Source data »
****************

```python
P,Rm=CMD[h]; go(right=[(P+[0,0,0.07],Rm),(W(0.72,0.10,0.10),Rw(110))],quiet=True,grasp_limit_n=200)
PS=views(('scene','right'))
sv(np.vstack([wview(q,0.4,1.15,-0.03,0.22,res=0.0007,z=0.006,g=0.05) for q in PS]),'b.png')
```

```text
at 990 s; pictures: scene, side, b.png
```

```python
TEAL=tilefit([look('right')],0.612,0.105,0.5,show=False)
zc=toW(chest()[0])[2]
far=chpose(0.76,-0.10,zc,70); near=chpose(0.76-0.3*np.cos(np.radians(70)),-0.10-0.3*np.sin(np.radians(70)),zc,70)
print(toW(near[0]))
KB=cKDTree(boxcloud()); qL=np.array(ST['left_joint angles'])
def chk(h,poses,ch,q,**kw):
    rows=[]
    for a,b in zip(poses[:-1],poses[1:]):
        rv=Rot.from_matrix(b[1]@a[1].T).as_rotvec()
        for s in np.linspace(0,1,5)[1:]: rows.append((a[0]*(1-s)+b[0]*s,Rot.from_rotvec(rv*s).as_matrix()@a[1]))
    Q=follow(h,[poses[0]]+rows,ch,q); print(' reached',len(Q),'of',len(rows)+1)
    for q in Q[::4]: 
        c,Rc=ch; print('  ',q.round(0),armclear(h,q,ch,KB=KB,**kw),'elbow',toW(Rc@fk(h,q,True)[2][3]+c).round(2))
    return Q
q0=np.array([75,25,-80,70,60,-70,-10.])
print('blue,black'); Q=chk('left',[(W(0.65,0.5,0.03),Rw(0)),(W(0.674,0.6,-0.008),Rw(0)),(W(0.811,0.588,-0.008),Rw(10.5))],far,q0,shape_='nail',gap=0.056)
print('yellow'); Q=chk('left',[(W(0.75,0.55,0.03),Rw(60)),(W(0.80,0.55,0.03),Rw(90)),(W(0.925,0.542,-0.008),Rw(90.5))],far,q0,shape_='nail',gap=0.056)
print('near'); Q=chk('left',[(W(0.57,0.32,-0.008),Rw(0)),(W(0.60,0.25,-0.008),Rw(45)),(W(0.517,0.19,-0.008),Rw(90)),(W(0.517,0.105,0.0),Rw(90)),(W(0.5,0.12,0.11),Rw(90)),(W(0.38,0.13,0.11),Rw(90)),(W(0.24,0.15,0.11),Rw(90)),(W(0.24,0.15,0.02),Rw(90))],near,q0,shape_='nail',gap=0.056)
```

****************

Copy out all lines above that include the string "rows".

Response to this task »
    rows=[]
        for s in np.linspace(0,1,5)[1:]: rows.append((a[0]*(1-s)+b[0]*s,Rot.from_rotvec(rv*s).as_matrix()@a[1]))
    Q=follow(h,[poses[0]]+rows,ch,q); print(' reached',len(Q),'of',len(rows)+1)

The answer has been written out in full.